Mechilem knew that arguing with her was useless, but he had somehow to stop her from hurting herself. It was as though she felt guilty for living into old age, for outliving everyone, for living twenty years more than her parents had been allowed to. “I can't enjoy my life,” Dwora insisted. “I eat, and I think of how my parents had nothing to eat.”

Her first child, born when Antwerp was barely behind the combat lines, had married an English dentist and moved to Israel. The second had married a French doctor and moved to Israel. In all, four of her children had married professionals and moved to Israel. Mechilem was the only Silberman left in Europe.

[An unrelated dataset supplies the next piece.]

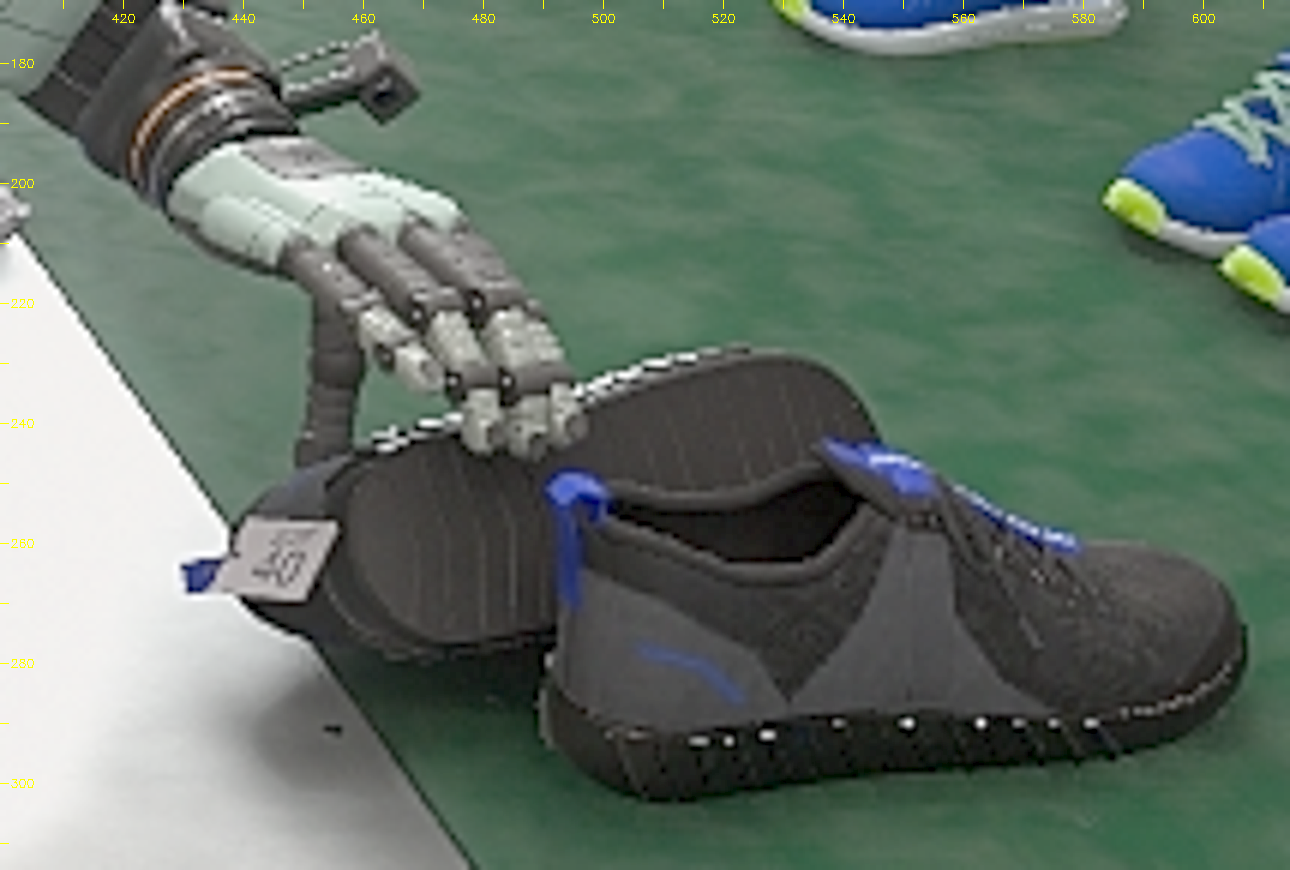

That was how the Jewish population of Antwerp remained at about the same size—large families where most left but a few brought in a mate and stayed. Mechilem's wife came from England. The important thing was that traditional Orthodox Judaism remained in the world. Still, it was difficult for Antwerp Jews to see their children leave. Harry Biron was an Antwerp Jew who raised his two daughters to be Zionists. When they went to Israel, he said, “We gave them the idealistic education of Israel, the dream. So they followed the dream. The education was right, but 1 would like them in Antwerp, preferably in a house just down the street.”

In 1986, Jozef Rottenberg sold his multimillion-dollar pharmaceutical company, which he had started after the war with a few employees, to an American multinational. The company had become large by Belgian standards, but he thought it would be too small to stand up to competition in a fully integrated European economy. His family's dark, handsome, high-ceilinged Flemish house had a coatroom always filled with the hats and wraps of a half-dozen visitors, and the elegant little garden was littered with the toys and tricycles of grandchildren. Mordechai, the first postwar Rottenberg, whose birth was celebrated on the streets of the diamond district, grew up to have the Rottenberg good looks and charisma. He worked for his father's company, then after it was sold moved into cosmetics. He had one brother with an Antwerp diamond company, another in Vienna, one in Israel, two in New York, and a sister in England.

Mechilem Silberman was comfortable in the heart of the diamond district where they had always lived, with his shop full of antique silver that was too heavy and unsuitable for sudden flight. “If only he would do a little diamonds on the side,” Dwora said.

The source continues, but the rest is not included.